CleanSpark experienced a significant financial setback in its fiscal second quarter, reporting a net loss of $378.3 million, more than double the $138.8 million loss from the same quarter last year. The primary factor behind this loss was a steep decline in Bitcoin’s market price, which impacted the valuation of the company’s Bitcoin holdings.
The company disclosed that $224.1 million of the loss stemmed from the fair value adjustment of its Bitcoin assets, representing nearly 60% of the total quarterly deficit. At quarter’s end, CleanSpark held Bitcoin worth approximately $925.2 million. The net loss per basic share widened to $1.52 from $0.49 the previous year, while quarterly revenue declined to $136.4 million from $181.7 million.
Despite the negative impact of Bitcoin’s price drop, CleanSpark has bolstered its cryptocurrency portfolio, increasing Bitcoin holdings by 14% year-over-year. It also expanded its mining capacity, growing its average monthly hashrate by 18% compared to the previous year, underscoring its ongoing investment in mining operations.
In response to shifting market dynamics, CleanSpark is increasingly diversifying into artificial intelligence (AI) and high-performance computing (HPC). The firm has doubled its contracted power capacity year-over-year to 585 megawatts, approved by the Electric Reliability Council of Texas (ERCOT), and is progressing with site development in Sandersville, Georgia aimed at supporting AI workloads.
The company finished the quarter with $260.3 million in cash and total assets valued at $2.9 billion. However, its long-term debt surged, nearly tripling to $1.8 billion from $644.6 million six months earlier. This marks a substantial increase in financial leverage amid the company’s strategic pivot.

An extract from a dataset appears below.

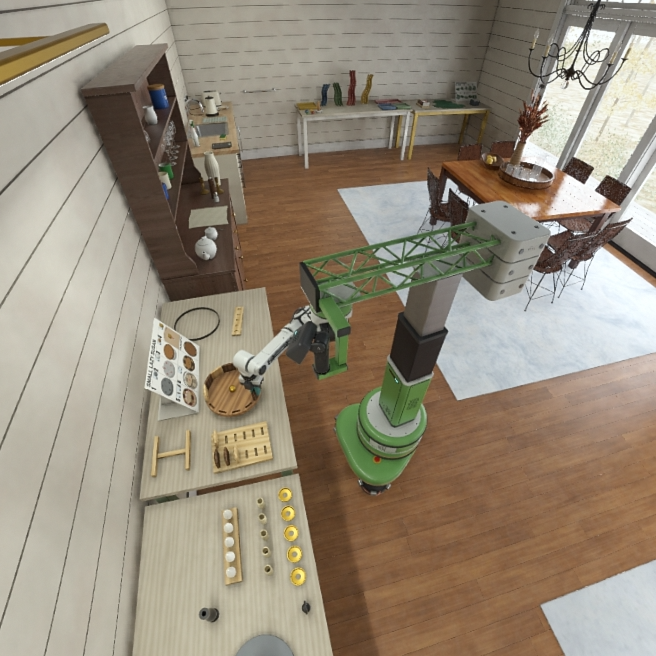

Following the earnings release, CleanSpark’s shares dropped significantly in after-hours trading, falling 9.51% to $12.94 after closing the day slightly up at $14.30.

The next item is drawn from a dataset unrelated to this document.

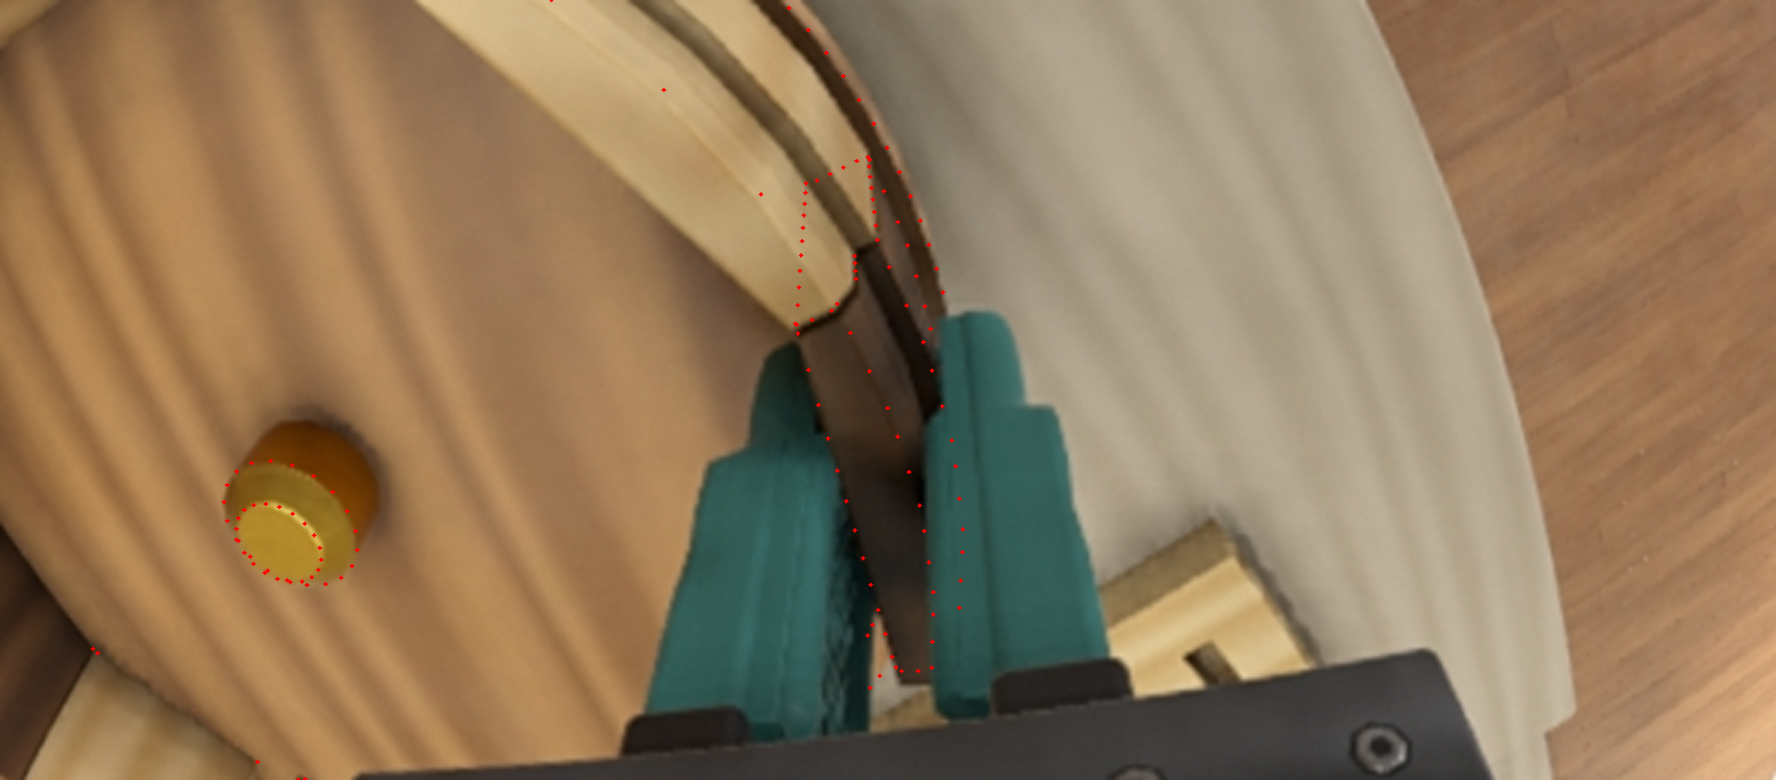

CleanSpark’s financial challenges reflect a broader trend in the Bitcoin mining sector. Peers like MARA Holdings and TeraWulf also reported escalating losses linked to Bitcoin market volatility. MARA posted a $1.3 billion loss for the first quarter, with revenue declining 18%, while TeraWulf recorded a net loss of $427 million but showed progress in its AI-focused HPC business segment, which generated $21 million in revenue.